Proton magnetic resonance studies of the aggregation of taurine-conjugated bile salts.

The concentration dependence of the 500 MHz 1H-NMR spectra of taurocholate, taurochenodeoxycholate, taurodeoxycholate, and the monosulfate esters of taurochenodeoxycholate has been examined at 0.154 M NaCl in D2O. The resonances of the C18, C19, and C21 methyl groups and the C23 methylene group are differentially broadened with respect to the C25 and C26 methylene and C7 (or C12) methine groups with increasing bile salt concentration for each of the bile salts studied. These data confirm hydrophobic association and indicate that the side chain contributes to the hydrophobic surface of the bile salt. The chemical shift difference of the anisochronous C23 methylene protons is different in monomer and aggregate form. The C25 methylene protons are isochronous in monomeric form but anisochronous in aggregate form.
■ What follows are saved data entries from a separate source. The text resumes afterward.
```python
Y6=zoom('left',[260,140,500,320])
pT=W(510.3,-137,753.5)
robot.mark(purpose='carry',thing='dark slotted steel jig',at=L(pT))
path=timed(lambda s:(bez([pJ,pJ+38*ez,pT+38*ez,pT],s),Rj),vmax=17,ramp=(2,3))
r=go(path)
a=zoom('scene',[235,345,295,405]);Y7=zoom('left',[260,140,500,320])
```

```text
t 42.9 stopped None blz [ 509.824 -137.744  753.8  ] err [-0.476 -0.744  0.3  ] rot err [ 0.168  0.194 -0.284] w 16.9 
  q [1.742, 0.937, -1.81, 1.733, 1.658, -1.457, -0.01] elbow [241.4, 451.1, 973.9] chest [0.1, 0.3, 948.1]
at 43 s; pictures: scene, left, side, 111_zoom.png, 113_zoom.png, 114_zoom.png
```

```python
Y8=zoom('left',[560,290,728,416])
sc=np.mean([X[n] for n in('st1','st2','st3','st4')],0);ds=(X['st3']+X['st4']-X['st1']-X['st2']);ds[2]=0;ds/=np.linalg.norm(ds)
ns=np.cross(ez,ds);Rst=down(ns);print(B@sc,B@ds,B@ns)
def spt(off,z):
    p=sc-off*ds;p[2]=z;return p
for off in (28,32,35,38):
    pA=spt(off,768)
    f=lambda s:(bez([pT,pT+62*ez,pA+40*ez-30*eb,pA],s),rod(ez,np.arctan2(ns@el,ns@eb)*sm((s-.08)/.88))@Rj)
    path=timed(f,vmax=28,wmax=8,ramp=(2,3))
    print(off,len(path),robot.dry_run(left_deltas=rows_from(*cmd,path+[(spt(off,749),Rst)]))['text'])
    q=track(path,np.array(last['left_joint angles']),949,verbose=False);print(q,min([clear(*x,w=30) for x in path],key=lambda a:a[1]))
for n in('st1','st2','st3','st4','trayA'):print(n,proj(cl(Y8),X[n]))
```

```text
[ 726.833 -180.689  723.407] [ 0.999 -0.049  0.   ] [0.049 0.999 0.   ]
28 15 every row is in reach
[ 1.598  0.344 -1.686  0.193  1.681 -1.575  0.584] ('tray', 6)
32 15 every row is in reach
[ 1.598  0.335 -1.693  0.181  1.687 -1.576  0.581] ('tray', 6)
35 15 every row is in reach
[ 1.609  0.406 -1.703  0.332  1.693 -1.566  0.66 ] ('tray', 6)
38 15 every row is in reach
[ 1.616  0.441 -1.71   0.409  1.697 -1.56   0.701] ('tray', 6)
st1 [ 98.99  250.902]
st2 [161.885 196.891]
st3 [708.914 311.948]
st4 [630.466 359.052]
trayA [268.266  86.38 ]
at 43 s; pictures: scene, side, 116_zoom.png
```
The concentration dependence of the observed chemical shifts has been analyzed to estimate the critical concentration associated with the onset of these changes. The conformer population about the C22-C23 bond changes before the anisochronicity of the C25 methylene protons develops. This indicates that the C23 methylene group is affected by the initial stages of self-association, whereas specific motional constraints about the N-C25 bond in the taurine moiety are only induced in large primary micelles. The difference in the chemical shift of the C25 methylene protons depends on the structure of the bile salt. The relative magnitude of the shift differences is not altered by the presence of phosphatidylcholine. The data suggest that in primary micelles or mixed micelles the taurine moiety conforms to segregate the hydrophilic groups of the bile salt and effects greater van der Waals' contact between the hydrophobic surfaces.